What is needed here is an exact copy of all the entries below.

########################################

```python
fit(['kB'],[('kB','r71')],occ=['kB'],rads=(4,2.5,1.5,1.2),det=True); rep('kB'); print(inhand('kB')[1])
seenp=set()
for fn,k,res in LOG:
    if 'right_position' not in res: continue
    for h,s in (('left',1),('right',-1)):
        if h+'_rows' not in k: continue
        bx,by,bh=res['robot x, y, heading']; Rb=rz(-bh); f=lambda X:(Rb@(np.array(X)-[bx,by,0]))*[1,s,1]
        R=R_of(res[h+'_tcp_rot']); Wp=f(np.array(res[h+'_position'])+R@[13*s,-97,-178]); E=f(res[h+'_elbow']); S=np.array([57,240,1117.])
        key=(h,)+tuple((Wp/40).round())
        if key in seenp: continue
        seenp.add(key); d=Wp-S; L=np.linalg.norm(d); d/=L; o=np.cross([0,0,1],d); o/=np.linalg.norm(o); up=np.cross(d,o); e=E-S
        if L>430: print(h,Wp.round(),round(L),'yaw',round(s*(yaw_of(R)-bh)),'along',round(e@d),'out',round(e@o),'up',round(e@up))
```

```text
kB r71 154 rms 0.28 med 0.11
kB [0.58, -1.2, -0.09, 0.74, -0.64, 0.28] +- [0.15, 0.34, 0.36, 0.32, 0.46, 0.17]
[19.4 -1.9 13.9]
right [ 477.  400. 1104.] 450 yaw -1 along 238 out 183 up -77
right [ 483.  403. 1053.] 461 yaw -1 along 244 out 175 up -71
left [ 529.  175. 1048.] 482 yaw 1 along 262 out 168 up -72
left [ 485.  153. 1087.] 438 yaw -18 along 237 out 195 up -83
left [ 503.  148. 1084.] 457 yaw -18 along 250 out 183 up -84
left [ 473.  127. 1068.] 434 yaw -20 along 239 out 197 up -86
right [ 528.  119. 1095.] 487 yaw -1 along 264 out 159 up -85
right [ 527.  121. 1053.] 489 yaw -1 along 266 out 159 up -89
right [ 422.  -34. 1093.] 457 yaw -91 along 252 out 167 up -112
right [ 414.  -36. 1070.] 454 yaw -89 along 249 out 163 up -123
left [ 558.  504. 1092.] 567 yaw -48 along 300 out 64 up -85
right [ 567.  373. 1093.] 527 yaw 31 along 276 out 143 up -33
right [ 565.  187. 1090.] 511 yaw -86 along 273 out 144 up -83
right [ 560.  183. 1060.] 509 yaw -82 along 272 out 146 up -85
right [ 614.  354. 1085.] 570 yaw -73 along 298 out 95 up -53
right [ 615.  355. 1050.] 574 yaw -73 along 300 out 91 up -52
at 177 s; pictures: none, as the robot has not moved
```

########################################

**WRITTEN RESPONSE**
```python
fit(['kB'],[('kB','r71')],occ=['kB'],rads=(4,2.5,1.5,1.2),det=True); rep('kB'); print(inhand('kB')[1])
seenp=set()
for fn,k,res in LOG:
    if 'right_position' not in res: continue
    for h,s in (('left',1),('right',-1)):
        if h+'_rows' not in k: continue
        bx,by,bh=res['robot x, y, heading']; Rb=rz(-bh); f=lambda X:(Rb@(np.array(X)-[bx,by,0]))*[1,s,1]
        R=R_of(res[h+'_tcp_rot']); Wp=f(np.array(res[h+'_position'])+R@[13*s,-97,-178]); E=f(res[h+'_elbow']); S=np.array([57,240,1117.])
        key=(h,)+tuple((Wp/40).round())
        if key in seenp: continue
        seenp.add(key); d=Wp-S; L=np.linalg.norm(d); d/=L; o=np.cross([0,0,1],d); o/=np.linalg.norm(o); up=np.cross(d,o); e=E-S
        if L>430: print(h,Wp.round(),round(L),'yaw',round(s*(yaw_of(R)-bh)),'along',round(e@d),'out',round(e@o),'up',round(e@up))
```

```text
kB r71 154 rms 0.28 med 0.11
kB [0.58, -1.2, -0.09, 0.74, -0.64, 0.28] +- [0.15, 0.34, 0.36, 0.32, 0.46, 0.17]
[19.4 -1.9 13.9]
right [ 477.  400. 1104.] 450 yaw -1 along 238 out 183 up -77
right [ 483.  403. 1053.] 461 yaw -1 along 244 out 175 up -71
left [ 529.  175. 1048.] 482 yaw 1 along 262 out 168 up -72
left [ 485.  153. 1087.] 438 yaw -18 along 237 out 195 up -83
left [ 503.  148. 1084.] 457 yaw -18 along 250 out 183 up -84
left [ 473.  127. 1068.] 434 yaw -20 along 239 out 197 up -86
right [ 528.  119. 1095.] 487 yaw -1 along 264 out 159 up -85
right [ 527.  121. 1053.] 489 yaw -1 along 266 out 159 up -89
right [ 422.  -34. 1093.] 457 yaw -91 along 252 out 167 up -112
right [ 414.  -36. 1070.] 454 yaw -89 along 249 out 163 up -123
left [ 558.  504. 1092.] 567 yaw -48 along 300 out 64 up -85
right [ 567.  373. 1093.] 527 yaw 31 along 276 out 143 up -33
right [ 565.  187. 1090.] 511 yaw -86 along 273 out 144 up -83
right [ 560.  183. 1060.] 509 yaw -82 along 272 out 146 up -85
right [ 614.  354. 1085.] 570 yaw -73 along 298 out 95 up -53
right [ 615.  355. 1050.] 574 yaw -73 along 300 out 91 up -52
at 177 s; pictures: none, as the robot has not moved
```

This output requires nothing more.